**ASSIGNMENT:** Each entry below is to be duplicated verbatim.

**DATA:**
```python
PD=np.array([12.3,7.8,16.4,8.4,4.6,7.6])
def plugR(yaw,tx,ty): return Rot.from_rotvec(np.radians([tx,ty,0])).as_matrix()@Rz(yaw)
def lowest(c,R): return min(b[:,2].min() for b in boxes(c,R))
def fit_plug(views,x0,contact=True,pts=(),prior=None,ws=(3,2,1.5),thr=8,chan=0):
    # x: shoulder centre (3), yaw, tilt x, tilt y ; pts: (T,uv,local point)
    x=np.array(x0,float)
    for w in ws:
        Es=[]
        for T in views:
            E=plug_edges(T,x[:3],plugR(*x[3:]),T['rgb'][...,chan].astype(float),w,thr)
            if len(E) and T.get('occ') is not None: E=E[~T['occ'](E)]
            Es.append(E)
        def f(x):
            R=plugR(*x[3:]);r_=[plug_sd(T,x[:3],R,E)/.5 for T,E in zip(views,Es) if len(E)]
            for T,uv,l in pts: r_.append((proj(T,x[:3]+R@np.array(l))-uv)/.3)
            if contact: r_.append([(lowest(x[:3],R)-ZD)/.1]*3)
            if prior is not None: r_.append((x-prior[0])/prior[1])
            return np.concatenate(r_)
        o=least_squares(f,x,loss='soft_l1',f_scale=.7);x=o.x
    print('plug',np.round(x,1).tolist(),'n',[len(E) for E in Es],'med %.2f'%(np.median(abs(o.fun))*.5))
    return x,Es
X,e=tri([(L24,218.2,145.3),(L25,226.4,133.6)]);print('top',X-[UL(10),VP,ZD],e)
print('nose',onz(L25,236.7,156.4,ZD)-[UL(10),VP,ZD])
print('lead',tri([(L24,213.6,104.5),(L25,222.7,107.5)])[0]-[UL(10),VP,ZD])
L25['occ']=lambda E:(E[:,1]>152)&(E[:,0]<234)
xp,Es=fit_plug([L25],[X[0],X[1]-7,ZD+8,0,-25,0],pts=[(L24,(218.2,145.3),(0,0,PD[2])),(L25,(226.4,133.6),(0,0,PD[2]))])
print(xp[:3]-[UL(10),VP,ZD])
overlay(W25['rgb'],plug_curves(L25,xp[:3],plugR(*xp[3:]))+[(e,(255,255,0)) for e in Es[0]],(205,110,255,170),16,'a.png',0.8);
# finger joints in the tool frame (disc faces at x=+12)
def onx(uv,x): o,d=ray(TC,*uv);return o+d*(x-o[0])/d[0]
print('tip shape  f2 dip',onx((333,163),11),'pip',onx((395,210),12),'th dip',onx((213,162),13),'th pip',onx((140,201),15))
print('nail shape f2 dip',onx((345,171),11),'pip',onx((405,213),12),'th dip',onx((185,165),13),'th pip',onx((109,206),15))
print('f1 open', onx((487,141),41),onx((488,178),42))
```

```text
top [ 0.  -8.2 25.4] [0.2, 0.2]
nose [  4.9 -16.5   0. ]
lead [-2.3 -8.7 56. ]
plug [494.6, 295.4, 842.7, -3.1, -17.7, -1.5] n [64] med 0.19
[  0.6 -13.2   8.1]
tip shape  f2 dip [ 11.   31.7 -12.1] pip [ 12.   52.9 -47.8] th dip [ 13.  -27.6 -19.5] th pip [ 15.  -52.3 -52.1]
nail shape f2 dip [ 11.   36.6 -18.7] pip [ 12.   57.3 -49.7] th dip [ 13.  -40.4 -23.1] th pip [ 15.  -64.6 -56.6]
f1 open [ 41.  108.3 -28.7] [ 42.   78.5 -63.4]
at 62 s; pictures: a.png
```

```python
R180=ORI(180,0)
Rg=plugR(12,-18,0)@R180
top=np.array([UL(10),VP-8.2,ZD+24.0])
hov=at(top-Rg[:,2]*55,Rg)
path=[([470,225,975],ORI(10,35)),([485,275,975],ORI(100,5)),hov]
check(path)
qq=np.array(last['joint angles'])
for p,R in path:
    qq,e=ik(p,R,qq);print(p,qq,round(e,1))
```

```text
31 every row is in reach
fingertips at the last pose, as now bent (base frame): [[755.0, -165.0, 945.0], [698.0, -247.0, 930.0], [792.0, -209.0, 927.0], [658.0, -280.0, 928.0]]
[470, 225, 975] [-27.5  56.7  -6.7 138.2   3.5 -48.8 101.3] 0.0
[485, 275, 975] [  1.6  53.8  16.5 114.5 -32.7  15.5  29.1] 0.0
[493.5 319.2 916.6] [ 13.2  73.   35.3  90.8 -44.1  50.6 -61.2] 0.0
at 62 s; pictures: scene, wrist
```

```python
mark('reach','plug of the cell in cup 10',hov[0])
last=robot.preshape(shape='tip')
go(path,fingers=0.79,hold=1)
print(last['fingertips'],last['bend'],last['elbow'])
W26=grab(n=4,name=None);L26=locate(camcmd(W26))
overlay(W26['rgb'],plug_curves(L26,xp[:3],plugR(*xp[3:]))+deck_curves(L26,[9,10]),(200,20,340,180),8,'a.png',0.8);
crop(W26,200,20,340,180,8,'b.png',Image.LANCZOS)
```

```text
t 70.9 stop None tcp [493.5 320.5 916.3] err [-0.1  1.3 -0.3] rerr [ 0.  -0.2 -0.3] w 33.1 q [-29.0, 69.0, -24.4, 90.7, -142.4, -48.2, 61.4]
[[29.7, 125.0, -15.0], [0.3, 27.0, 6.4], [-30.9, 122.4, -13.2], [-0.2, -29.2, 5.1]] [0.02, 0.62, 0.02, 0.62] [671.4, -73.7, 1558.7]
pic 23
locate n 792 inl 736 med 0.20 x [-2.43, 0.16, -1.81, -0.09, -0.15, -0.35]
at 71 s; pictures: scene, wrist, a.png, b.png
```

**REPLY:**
```python
PD=np.array([12.3,7.8,16.4,8.4,4.6,7.6])
def plugR(yaw,tx,ty): return Rot.from_rotvec(np.radians([tx,ty,0])).as_matrix()@Rz(yaw)
def lowest(c,R): return min(b[:,2].min() for b in boxes(c,R))
def fit_plug(views,x0,contact=True,pts=(),prior=None,ws=(3,2,1.5),thr=8,chan=0):
    # x: shoulder centre (3), yaw, tilt x, tilt y ; pts: (T,uv,local point)
    x=np.array(x0,float)
    for w in ws:
        Es=[]
        for T in views:
            E=plug_edges(T,x[:3],plugR(*x[3:]),T['rgb'][...,chan].astype(float),w,thr)
            if len(E) and T.get('occ') is not None: E=E[~T['occ'](E)]
            Es.append(E)
        def f(x):
            R=plugR(*x[3:]);r_=[plug_sd(T,x[:3],R,E)/.5 for T,E in zip(views,Es) if len(E)]
            for T,uv,l in pts: r_.append((proj(T,x[:3]+R@np.array(l))-uv)/.3)
            if contact: r_.append([(lowest(x[:3],R)-ZD)/.1]*3)
            if prior is not None: r_.append((x-prior[0])/prior[1])
            return np.concatenate(r_)
        o=least_squares(f,x,loss='soft_l1',f_scale=.7);x=o.x
    print('plug',np.round(x,1).tolist(),'n',[len(E) for E in Es],'med %.2f'%(np.median(abs(o.fun))*.5))
    return x,Es
X,e=tri([(L24,218.2,145.3),(L25,226.4,133.6)]);print('top',X-[UL(10),VP,ZD],e)
print('nose',onz(L25,236.7,156.4,ZD)-[UL(10),VP,ZD])
print('lead',tri([(L24,213.6,104.5),(L25,222.7,107.5)])[0]-[UL(10),VP,ZD])
L25['occ']=lambda E:(E[:,1]>152)&(E[:,0]<234)
xp,Es=fit_plug([L25],[X[0],X[1]-7,ZD+8,0,-25,0],pts=[(L24,(218.2,145.3),(0,0,PD[2])),(L25,(226.4,133.6),(0,0,PD[2]))])
print(xp[:3]-[UL(10),VP,ZD])
overlay(W25['rgb'],plug_curves(L25,xp[:3],plugR(*xp[3:]))+[(e,(255,255,0)) for e in Es[0]],(205,110,255,170),16,'a.png',0.8);
# finger joints in the tool frame (disc faces at x=+12)
def onx(uv,x): o,d=ray(TC,*uv);return o+d*(x-o[0])/d[0]
print('tip shape  f2 dip',onx((333,163),11),'pip',onx((395,210),12),'th dip',onx((213,162),13),'th pip',onx((140,201),15))
print('nail shape f2 dip',onx((345,171),11),'pip',onx((405,213),12),'th dip',onx((185,165),13),'th pip',onx((109,206),15))
print('f1 open', onx((487,141),41),onx((488,178),42))
```

```text
top [ 0.  -8.2 25.4] [0.2, 0.2]
nose [  4.9 -16.5   0. ]
lead [-2.3 -8.7 56. ]
plug [494.6, 295.4, 842.7, -3.1, -17.7, -1.5] n [64] med 0.19
[  0.6 -13.2   8.1]
tip shape  f2 dip [ 11.   31.7 -12.1] pip [ 12.   52.9 -47.8] th dip [ 13.  -27.6 -19.5] th pip [ 15.  -52.3 -52.1]
nail shape f2 dip [ 11.   36.6 -18.7] pip [ 12.   57.3 -49.7] th dip [ 13.  -40.4 -23.1] th pip [ 15.  -64.6 -56.6]
f1 open [ 41.  108.3 -28.7] [ 42.   78.5 -63.4]
at 62 s; pictures: a.png
```

```python
R180=ORI(180,0)
Rg=plugR(12,-18,0)@R180
top=np.array([UL(10),VP-8.2,ZD+24.0])
hov=at(top-Rg[:,2]*55,Rg)
path=[([470,225,975],ORI(10,35)),([485,275,975],ORI(100,5)),hov]
check(path)
qq=np.array(last['joint angles'])
for p,R in path:
    qq,e=ik(p,R,qq);print(p,qq,round(e,1))
```

```text
31 every row is in reach
fingertips at the last pose, as now bent (base frame): [[755.0, -165.0, 945.0], [698.0, -247.0, 930.0], [792.0, -209.0, 927.0], [658.0, -280.0, 928.0]]
[470, 225, 975] [-27.5  56.7  -6.7 138.2   3.5 -48.8 101.3] 0.0
[485, 275, 975] [  1.6  53.8  16.5 114.5 -32.7  15.5  29.1] 0.0
[493.5 319.2 916.6] [ 13.2  73.   35.3  90.8 -44.1  50.6 -61.2] 0.0
at 62 s; pictures: scene, wrist
```

```python
mark('reach','plug of the cell in cup 10',hov[0])
last=robot.preshape(shape='tip')
go(path,fingers=0.79,hold=1)
print(last['fingertips'],last['bend'],last['elbow'])
W26=grab(n=4,name=None);L26=locate(camcmd(W26))
overlay(W26['rgb'],plug_curves(L26,xp[:3],plugR(*xp[3:]))+deck_curves(L26,[9,10]),(200,20,340,180),8,'a.png',0.8);
crop(W26,200,20,340,180,8,'b.png',Image.LANCZOS)
```

```text
t 70.9 stop None tcp [493.5 320.5 916.3] err [-0.1  1.3 -0.3] rerr [ 0.  -0.2 -0.3] w 33.1 q [-29.0, 69.0, -24.4, 90.7, -142.4, -48.2, 61.4]
[[29.7, 125.0, -15.0], [0.3, 27.0, 6.4], [-30.9, 122.4, -13.2], [-0.2, -29.2, 5.1]] [0.02, 0.62, 0.02, 0.62] [671.4, -73.7, 1558.7]
pic 23
locate n 792 inl 736 med 0.20 x [-2.43, 0.16, -1.81, -0.09, -0.15, -0.35]
at 71 s; pictures: scene, wrist, a.png, b.png
```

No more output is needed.